The Bobby on the Bay Life Beat: Crime prevention in the community
Evening all: Retired police officer, Paul Smith, has joined Bay Life to keep tabs on new crime prevention in the community, posting about community security and crime matters.
He served for 24 years in the Police in Brighton and was a Scots Guards musician. Paul was a well known bobby on the beat in Brighton and moved, with wife Annie, to Beachlands in Pevensey Bay. The couple are now based in Eastbourne, but are regular visitors to the Bay on a weekly basis, the place they say is their first love, in particular Beachlands.
Dividing his time between a part-time position working at a local Express superstore and his passion for research into genealogy, he could often be seen in our local library. Paul is also working on his first novel for children, which is to be dedicated to his two sons, which he describes as a kind of ‘Watership Down’ based in Sussex Downland near Brighton with the working draft name “Sweet Hill’.

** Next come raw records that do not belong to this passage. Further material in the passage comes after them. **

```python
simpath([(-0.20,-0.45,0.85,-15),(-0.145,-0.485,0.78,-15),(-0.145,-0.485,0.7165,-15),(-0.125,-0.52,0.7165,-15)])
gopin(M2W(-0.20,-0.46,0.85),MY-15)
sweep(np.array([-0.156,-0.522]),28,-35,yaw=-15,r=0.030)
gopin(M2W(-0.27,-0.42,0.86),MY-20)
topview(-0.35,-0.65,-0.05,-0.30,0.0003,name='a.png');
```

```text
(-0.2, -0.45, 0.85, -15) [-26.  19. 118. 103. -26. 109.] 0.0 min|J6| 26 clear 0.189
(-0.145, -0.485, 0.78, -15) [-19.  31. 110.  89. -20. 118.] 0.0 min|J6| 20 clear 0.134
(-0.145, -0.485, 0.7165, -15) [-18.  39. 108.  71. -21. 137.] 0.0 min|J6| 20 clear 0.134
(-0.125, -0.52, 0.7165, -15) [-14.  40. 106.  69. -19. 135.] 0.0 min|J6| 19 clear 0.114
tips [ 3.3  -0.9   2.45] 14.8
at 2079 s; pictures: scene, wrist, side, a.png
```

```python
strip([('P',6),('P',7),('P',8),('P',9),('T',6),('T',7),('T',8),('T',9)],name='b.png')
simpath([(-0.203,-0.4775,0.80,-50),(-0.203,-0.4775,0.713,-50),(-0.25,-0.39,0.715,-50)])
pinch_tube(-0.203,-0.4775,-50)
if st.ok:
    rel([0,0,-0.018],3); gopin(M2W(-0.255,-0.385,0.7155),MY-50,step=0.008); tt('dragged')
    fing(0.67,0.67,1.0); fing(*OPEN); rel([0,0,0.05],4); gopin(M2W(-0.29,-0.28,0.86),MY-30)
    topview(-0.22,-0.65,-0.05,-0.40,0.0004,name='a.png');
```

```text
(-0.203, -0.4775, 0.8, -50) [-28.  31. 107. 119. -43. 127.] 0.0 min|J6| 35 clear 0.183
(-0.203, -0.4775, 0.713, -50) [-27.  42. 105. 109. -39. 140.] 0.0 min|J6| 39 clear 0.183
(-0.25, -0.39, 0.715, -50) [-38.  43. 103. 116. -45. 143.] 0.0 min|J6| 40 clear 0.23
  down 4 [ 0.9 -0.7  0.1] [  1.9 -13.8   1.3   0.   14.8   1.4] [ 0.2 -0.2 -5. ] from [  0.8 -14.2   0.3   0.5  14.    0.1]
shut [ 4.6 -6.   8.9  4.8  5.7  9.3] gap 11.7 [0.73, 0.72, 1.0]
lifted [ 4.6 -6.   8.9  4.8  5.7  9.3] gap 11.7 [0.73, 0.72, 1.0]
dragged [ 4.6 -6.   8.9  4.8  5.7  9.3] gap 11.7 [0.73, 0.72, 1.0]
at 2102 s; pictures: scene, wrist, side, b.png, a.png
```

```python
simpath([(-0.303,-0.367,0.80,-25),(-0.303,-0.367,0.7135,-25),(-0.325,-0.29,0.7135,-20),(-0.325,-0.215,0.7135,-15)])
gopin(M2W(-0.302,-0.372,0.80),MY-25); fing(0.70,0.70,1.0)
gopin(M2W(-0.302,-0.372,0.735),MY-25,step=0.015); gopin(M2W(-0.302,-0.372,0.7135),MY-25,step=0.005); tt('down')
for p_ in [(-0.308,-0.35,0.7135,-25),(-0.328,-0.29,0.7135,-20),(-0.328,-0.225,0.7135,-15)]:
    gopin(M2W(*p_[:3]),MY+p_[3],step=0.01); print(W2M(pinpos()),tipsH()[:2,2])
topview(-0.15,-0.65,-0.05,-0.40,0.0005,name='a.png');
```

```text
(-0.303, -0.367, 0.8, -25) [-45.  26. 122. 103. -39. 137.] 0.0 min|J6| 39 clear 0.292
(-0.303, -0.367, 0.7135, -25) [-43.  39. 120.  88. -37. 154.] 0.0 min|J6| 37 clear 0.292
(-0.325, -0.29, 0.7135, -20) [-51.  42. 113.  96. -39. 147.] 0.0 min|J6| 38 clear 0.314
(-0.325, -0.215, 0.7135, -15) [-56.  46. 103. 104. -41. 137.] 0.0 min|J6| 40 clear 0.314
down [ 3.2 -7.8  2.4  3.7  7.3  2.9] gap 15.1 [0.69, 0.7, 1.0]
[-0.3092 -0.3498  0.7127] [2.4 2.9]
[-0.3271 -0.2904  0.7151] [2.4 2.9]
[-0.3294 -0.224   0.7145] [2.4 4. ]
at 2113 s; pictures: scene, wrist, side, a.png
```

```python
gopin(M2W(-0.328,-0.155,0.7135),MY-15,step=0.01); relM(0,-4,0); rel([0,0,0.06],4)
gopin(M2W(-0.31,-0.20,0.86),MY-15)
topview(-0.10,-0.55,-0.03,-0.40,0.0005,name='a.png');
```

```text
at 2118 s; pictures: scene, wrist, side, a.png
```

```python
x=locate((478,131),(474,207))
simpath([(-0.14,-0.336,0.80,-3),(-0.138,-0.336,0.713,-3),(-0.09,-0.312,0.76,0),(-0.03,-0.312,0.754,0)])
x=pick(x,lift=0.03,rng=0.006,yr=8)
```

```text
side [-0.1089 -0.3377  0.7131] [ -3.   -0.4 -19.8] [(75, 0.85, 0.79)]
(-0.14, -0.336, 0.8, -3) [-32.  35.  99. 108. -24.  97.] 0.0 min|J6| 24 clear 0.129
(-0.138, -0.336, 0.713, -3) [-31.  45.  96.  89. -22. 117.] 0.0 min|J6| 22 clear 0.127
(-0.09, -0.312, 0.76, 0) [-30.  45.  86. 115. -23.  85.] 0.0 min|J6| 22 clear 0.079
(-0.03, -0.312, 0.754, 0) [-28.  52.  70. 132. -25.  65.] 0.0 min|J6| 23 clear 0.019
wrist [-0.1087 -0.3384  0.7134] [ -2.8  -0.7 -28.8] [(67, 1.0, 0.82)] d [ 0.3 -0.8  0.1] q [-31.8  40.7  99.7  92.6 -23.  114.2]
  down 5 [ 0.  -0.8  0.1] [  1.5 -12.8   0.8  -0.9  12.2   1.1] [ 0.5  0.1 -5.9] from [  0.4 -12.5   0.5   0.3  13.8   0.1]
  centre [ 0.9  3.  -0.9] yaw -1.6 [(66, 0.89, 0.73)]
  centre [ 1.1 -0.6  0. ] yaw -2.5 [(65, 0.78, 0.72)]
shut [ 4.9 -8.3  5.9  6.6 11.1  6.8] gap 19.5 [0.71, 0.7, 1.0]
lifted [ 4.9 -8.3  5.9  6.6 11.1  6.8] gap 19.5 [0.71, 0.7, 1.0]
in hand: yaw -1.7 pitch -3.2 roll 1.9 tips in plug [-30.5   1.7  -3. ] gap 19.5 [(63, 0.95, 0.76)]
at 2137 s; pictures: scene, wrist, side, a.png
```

He says “in the absence of a community beat officer here in Pevensey Bay, I am posting a kind of crime prevention section, one of my jobs was to give crime prevention talks to various bodies.” With a nod and wink to his sense of public duty as a policeman, and with characteristic wit, he posts to the Bay Life web platform online, 6:30pm on Saturday night, the same time Dixon of Dock Green was broadcast on BBC1. The programme was voted second most popular programme on British TV in 1961.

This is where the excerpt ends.